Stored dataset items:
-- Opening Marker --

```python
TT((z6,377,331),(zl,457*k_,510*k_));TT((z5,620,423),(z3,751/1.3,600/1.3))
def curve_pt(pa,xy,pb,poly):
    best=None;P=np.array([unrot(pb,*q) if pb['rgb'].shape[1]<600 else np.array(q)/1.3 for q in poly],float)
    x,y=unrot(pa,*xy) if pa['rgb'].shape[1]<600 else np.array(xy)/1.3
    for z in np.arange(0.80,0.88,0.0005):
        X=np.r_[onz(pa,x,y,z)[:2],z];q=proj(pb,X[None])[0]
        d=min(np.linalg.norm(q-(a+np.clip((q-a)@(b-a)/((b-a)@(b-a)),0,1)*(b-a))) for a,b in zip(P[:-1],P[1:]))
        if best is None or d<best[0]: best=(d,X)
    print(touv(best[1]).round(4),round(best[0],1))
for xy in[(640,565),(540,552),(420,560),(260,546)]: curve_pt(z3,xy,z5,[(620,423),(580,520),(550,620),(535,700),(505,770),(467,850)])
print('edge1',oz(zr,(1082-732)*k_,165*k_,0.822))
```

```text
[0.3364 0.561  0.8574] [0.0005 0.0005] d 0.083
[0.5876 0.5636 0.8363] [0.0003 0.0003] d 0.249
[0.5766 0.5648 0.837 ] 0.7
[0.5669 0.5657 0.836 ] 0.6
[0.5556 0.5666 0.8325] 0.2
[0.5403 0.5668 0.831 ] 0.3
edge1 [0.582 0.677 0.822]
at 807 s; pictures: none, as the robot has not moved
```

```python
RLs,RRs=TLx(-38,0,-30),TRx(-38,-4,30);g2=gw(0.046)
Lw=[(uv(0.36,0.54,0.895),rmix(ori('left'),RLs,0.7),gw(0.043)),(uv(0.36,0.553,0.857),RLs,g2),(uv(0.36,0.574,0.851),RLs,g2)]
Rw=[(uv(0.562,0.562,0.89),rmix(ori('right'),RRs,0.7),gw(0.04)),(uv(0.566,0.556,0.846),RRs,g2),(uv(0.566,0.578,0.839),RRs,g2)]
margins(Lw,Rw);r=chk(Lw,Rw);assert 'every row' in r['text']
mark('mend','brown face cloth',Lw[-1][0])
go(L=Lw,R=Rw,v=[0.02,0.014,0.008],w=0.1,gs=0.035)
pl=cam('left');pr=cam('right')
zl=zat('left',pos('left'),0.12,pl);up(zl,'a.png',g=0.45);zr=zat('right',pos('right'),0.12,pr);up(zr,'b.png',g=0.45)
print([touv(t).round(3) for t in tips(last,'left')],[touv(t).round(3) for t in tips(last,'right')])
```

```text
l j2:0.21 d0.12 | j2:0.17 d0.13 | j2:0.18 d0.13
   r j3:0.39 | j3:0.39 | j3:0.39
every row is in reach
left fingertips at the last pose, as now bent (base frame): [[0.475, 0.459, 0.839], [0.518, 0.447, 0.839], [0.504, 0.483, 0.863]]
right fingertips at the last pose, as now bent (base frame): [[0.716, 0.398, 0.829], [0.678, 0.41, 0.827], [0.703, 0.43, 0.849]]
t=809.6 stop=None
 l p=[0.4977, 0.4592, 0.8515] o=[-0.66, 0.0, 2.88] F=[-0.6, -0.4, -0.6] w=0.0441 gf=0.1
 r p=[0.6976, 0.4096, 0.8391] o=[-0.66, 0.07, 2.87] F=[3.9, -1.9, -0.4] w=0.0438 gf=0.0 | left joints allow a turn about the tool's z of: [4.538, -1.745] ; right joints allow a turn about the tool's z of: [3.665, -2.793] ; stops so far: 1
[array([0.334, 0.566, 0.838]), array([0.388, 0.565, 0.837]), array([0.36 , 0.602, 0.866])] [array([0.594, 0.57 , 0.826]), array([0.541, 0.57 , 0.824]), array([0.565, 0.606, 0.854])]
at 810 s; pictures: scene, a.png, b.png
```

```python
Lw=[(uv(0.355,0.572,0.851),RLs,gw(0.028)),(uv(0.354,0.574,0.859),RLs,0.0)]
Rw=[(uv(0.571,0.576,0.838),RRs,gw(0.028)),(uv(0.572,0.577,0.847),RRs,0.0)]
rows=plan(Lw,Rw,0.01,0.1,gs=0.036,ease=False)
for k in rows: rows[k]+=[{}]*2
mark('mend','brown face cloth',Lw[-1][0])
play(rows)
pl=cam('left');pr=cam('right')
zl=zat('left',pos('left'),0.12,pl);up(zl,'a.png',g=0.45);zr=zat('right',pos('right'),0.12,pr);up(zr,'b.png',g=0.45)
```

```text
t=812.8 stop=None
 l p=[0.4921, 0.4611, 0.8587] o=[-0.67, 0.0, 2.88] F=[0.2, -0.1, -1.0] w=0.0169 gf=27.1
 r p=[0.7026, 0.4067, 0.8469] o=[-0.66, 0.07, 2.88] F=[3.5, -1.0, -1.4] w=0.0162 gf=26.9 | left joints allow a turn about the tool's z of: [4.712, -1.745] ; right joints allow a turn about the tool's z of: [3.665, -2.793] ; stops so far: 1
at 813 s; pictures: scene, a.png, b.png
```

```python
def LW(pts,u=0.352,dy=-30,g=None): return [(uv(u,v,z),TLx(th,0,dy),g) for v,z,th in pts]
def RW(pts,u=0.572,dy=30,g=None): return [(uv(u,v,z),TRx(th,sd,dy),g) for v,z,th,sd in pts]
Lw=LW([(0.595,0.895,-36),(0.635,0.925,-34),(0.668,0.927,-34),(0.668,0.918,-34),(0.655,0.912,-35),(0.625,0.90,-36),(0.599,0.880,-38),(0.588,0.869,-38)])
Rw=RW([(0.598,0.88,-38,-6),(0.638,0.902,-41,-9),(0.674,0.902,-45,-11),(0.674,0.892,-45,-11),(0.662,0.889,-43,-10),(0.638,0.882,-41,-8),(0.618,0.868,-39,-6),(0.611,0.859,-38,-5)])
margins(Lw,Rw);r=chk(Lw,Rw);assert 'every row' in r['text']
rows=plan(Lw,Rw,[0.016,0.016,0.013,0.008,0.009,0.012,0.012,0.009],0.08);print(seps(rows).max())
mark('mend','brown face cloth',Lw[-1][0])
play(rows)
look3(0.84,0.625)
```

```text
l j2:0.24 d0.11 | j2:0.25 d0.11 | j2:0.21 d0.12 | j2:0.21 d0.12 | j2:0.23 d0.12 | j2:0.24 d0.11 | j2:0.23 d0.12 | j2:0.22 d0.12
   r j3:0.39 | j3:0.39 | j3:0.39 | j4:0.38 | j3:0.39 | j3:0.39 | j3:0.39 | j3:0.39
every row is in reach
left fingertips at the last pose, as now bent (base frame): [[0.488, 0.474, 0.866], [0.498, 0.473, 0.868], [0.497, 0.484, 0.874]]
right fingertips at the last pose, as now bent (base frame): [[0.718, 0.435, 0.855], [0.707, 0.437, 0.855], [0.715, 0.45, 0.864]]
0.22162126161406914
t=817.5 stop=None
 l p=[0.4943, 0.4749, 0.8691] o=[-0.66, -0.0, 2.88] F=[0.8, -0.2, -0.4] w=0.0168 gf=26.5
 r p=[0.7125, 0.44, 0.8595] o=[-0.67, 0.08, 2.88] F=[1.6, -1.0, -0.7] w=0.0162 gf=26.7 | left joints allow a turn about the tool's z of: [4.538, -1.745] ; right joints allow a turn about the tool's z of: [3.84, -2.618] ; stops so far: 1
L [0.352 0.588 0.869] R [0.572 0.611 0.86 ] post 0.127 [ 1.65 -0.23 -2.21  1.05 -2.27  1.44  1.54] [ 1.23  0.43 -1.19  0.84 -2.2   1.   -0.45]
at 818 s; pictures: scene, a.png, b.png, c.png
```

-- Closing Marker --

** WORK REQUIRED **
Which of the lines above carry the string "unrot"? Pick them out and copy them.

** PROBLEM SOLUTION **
    best=None;P=np.array([unrot(pb,*q) if pb['rgb'].shape[1]<600 else np.array(q)/1.3 for q in poly],float)
    x,y=unrot(pa,*xy) if pa['rgb'].shape[1]<600 else np.array(xy)/1.3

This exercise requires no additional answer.